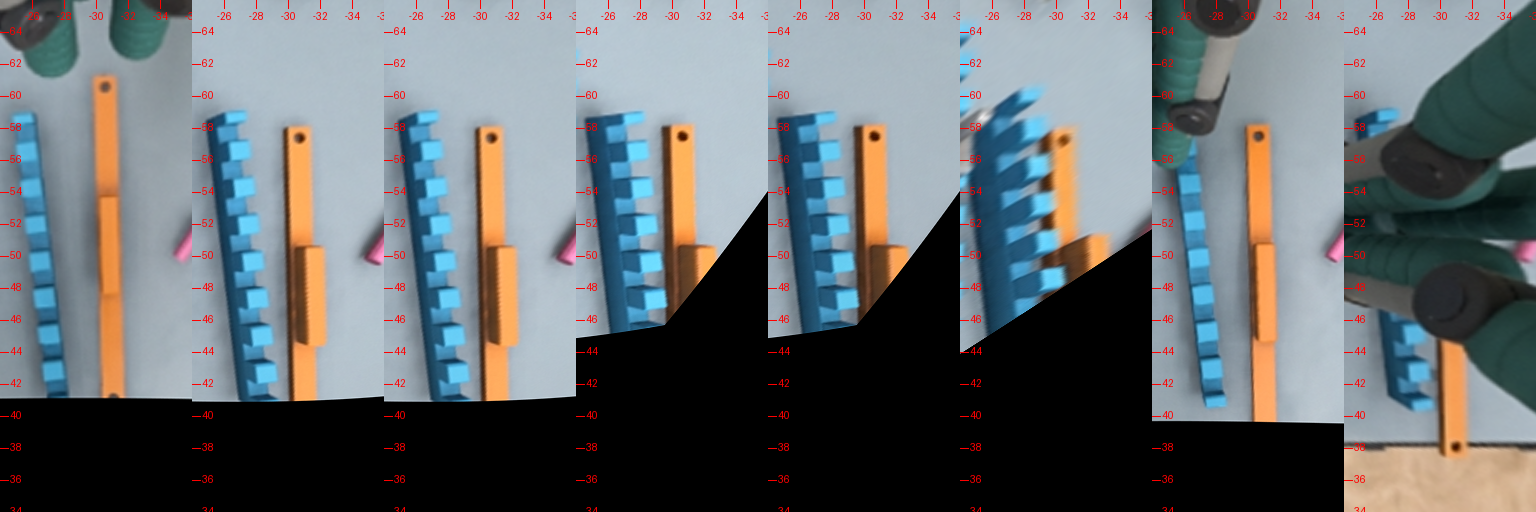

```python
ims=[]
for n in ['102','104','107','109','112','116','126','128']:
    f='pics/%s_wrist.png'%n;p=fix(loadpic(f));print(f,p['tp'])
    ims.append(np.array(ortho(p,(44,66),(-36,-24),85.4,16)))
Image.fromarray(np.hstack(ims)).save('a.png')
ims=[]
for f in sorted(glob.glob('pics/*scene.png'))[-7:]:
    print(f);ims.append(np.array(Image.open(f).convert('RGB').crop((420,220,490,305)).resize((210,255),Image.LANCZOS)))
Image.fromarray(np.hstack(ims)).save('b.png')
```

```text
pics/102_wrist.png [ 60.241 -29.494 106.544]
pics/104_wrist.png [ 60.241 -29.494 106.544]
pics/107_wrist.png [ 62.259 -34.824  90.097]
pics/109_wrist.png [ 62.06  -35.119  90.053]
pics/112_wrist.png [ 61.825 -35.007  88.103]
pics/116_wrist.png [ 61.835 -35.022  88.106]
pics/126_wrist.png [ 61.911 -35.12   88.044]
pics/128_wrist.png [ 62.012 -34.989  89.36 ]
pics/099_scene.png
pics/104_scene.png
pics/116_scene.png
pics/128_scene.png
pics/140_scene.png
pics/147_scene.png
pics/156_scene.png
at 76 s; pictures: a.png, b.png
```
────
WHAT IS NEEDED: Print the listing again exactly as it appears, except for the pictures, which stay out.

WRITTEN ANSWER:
```python
ims=[]
for n in ['102','104','107','109','112','116','126','128']:
    f='pics/%s_wrist.png'%n;p=fix(loadpic(f));print(f,p['tp'])
    ims.append(np.array(ortho(p,(44,66),(-36,-24),85.4,16)))
Image.fromarray(np.hstack(ims)).save('a.png')
ims=[]
for f in sorted(glob.glob('pics/*scene.png'))[-7:]:
    print(f);ims.append(np.array(Image.open(f).convert('RGB').crop((420,220,490,305)).resize((210,255),Image.LANCZOS)))
Image.fromarray(np.hstack(ims)).save('b.png')
```

```text
pics/102_wrist.png [ 60.241 -29.494 106.544]
pics/104_wrist.png [ 60.241 -29.494 106.544]
pics/107_wrist.png [ 62.259 -34.824  90.097]
pics/109_wrist.png [ 62.06  -35.119  90.053]
pics/112_wrist.png [ 61.825 -35.007  88.103]
pics/116_wrist.png [ 61.835 -35.022  88.106]
pics/126_wrist.png [ 61.911 -35.12   88.044]
pics/128_wrist.png [ 62.012 -34.989  89.36 ]
pics/099_scene.png
pics/104_scene.png
pics/116_scene.png
pics/128_scene.png
pics/140_scene.png
pics/147_scene.png
pics/156_scene.png
at 76 s; pictures: a.png, b.png
```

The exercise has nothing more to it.